EConcorda com o uso da violência física, como os castigos, para conseguir o objetivo de evangelização e doutrinação dos indígenas.
Revelar gabarito e comentário▾
GabaritoD — Figurou o conhecimento e uso de elementos locais com o objetivo de atingir a compreensão indígena dos códigos católicos.
Comentário gerado por IA. É um apoio ao estudo, ancorado em fontes, mas pode conter imprecisões — confira sempre na fonte oficial (lei, súmula, edital e gabarito da banca). Encontrou um erro? Use “Reportar”.
Jesuítas e o conhecimento das línguas indígenas no Brasil colonial
Gabarito: letra D. O trecho da licença para impressão da gramática tupi de Anchieta deixa claro que o objetivo era "melhor instrução dos catecúmenos" e "aumento da nova cristandade". Ou seja, os jesuítas usavam o conhecimento da língua nativa como instrumento de catequese — adaptavam elementos locais para transmitir a fé católica, não para emancipar, escravizar ou impor violência.
A questão testa a interpretação da fonte histórica. O pedido de licença ao Tribunal do Santo Ofício (Inquisição) demonstra que a ordem religiosa estava subordinada às instituições portuguesas, e não era autônoma. Além disso, o texto enfatiza o proselitismo religioso, não aspectos econômicos ou punitivos.

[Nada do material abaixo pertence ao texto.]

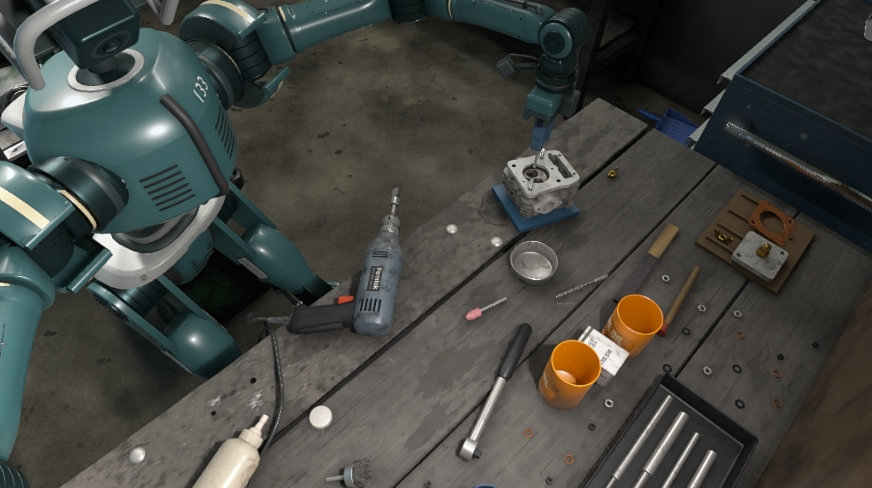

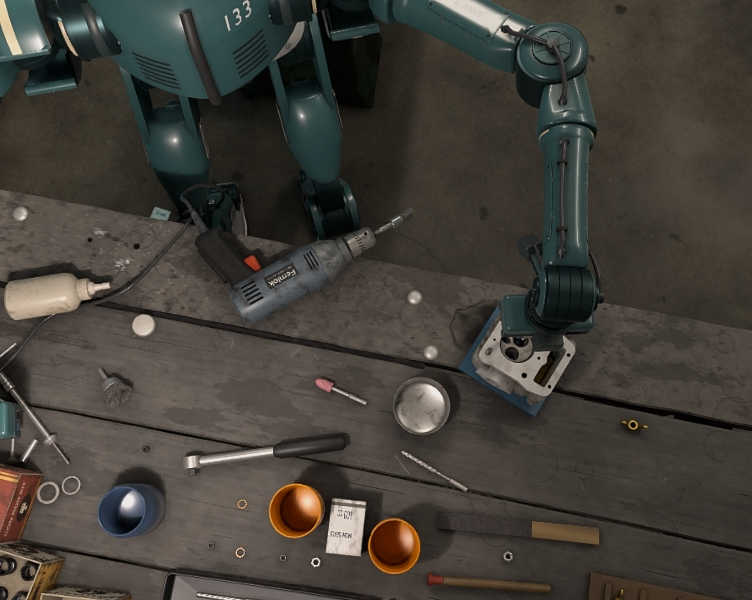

Jesuítas e línguas indígenas: Objetivo (Catequese, "Melhor instrução dos catecúmenos", "Aumento da nova cristandade"); Método (Uso de elementos locais (língua tupi), "Facilidade e suavidade"); Controle metropolitano (Submissão ao Santo Ofício, Dependência institucional); O que NÃO era (Escravização, Autonomia, Emancipação religiosa, Violência física)

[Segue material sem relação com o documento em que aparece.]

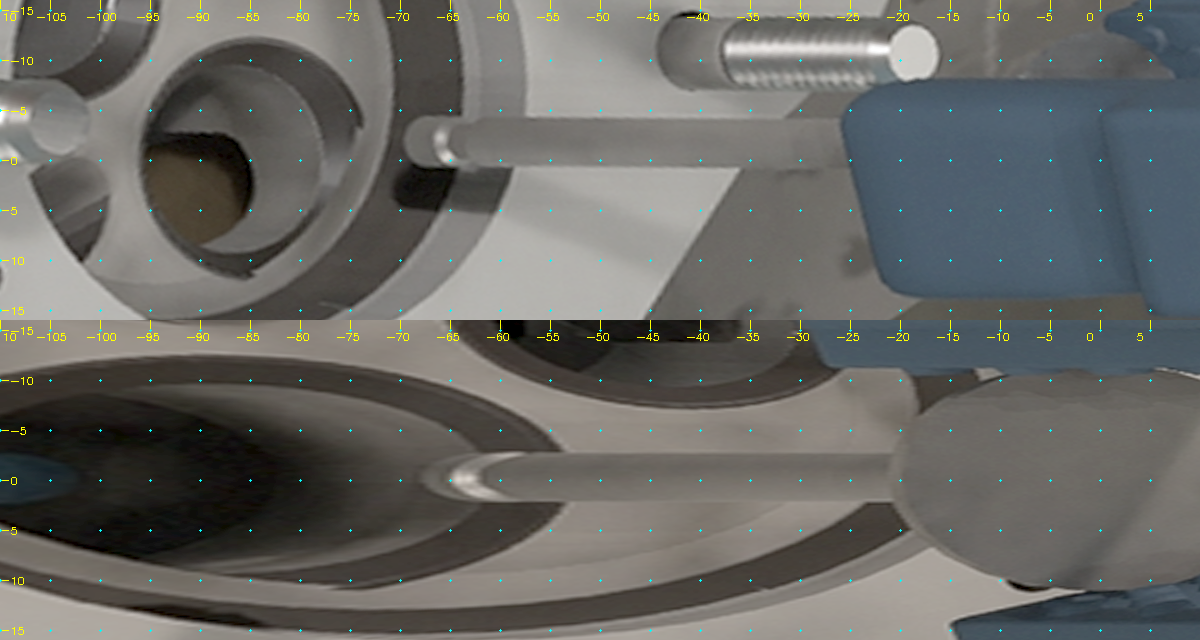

Alternativa A — ❌ Incorreta
Afirma que o conhecimento das línguas contribuiu para "convencimento da escravização indígena". O texto não menciona escravidão; o objetivo expresso é a "instrução dos catecúmenos" e a difusão da fé. A escravização indígena foi uma prática real, mas não é o tema do trecho.
Alternativa B — ❌ Incorreta
Diz que a gramática "reafirmou a autonomia da ordem religiosa... em relação às instituições peninsulares". Ocorre justamente o contrário: a obra foi submetida ao Santo Ofício para licença, mostrando dependência e controle metropolitano sobre a produção intelectual religiosa.

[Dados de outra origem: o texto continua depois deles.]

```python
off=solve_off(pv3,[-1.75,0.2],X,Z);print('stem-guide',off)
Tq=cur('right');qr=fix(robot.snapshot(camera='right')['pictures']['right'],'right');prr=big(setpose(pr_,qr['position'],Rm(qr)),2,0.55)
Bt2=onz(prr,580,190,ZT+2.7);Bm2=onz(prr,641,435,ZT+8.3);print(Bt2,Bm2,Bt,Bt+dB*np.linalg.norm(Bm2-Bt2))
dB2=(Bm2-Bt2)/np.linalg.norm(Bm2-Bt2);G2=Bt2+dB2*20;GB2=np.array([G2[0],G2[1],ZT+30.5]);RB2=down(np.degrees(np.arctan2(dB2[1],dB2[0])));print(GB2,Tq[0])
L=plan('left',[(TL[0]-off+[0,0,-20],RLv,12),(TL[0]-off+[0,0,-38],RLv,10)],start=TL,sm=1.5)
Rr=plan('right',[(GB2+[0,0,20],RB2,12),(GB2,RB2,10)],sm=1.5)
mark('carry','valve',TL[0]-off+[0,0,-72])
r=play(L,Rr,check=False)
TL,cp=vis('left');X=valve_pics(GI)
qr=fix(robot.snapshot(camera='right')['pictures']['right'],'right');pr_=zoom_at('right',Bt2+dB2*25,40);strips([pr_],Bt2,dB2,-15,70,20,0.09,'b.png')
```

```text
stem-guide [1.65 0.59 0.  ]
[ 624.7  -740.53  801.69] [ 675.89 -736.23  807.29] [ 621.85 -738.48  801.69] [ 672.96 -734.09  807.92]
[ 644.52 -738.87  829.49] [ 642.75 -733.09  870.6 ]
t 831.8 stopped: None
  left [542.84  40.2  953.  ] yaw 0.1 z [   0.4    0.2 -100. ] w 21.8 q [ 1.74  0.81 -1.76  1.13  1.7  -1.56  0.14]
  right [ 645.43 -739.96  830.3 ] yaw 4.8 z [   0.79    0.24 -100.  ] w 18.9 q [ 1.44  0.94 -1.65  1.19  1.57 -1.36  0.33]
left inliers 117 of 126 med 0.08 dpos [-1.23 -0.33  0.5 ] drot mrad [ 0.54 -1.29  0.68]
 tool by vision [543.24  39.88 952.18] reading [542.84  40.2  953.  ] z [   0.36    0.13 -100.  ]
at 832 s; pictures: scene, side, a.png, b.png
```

Alternativa C — ❌ Incorreta
Sugere que o objetivo era "alcançar o processo emancipatório religioso dos indígenas através da educação gramatical". O texto fala em "aumento da nova cristandade", ou seja, conversão ao catolicismo, não emancipação religiosa (que seria a liberdade de escolha ou autonomia espiritual).
Alternativa D — ✅ Correta ⟵ GABARITO
Afirma que o conhecimento de elementos locais (a língua tupi) foi usado para "atingir a compreensão indígena dos códigos católicos". É exatamente o que o trecho descreve: a gramática serviria "para com mais facilidade e suavidade se plantar e dilatar... nossa Santa Fé".
Alternativa E — ❌ Incorreta
Alega que a ação jesuíta concorda com "uso da violência física, como os castigos". Nada no texto menciona violência; ao contrário, fala em "suavidade" e "facilidade". Embora castigos tenham ocorrido na prática colonial, o trecho não os apoia.
PEGA ESSA DICA!
Ao interpretar documentos coloniais, preste atenção ao propósito explícito do autor. No caso, a licença afirma que a gramática não contém nada contra a religião e que ajudará na conversão. Isso descarta alternativas que fogem desse eixo (escravidão, autonomia, emancipação, violência).